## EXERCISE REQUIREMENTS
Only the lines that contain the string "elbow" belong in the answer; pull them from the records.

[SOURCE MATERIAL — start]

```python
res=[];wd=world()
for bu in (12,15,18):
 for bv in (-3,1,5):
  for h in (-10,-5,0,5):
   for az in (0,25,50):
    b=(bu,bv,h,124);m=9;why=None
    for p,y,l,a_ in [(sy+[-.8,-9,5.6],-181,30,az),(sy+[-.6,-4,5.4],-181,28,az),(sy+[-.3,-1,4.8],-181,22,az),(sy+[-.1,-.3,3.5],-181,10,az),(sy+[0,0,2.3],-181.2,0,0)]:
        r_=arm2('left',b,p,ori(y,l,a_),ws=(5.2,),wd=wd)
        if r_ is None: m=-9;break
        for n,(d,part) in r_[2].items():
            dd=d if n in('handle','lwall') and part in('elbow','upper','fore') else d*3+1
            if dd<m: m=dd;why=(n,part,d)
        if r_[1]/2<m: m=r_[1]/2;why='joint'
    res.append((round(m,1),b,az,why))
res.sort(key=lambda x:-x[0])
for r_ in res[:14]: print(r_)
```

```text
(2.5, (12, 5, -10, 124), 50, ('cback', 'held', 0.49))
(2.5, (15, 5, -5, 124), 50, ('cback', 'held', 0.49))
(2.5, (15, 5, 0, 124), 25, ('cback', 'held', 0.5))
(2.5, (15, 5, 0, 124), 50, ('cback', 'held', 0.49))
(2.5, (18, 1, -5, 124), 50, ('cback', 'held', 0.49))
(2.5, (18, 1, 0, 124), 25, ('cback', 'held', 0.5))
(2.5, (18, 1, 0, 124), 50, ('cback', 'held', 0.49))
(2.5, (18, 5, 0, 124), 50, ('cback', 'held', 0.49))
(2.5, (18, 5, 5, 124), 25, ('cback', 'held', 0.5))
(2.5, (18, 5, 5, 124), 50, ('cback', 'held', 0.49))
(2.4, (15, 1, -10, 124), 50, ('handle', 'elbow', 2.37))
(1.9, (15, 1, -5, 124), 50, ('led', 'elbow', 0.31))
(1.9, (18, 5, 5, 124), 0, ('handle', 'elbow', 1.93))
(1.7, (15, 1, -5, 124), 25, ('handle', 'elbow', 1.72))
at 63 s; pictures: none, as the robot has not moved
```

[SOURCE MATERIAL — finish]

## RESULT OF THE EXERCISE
            dd=d if n in('handle','lwall') and part in('elbow','upper','fore') else d*3+1
(2.4, (15, 1, -10, 124), 50, ('handle', 'elbow', 2.37))
(1.9, (15, 1, -5, 124), 50, ('led', 'elbow', 0.31))
(1.9, (18, 5, 5, 124), 0, ('handle', 'elbow', 1.93))
(1.7, (15, 1, -5, 124), 25, ('handle', 'elbow', 1.72))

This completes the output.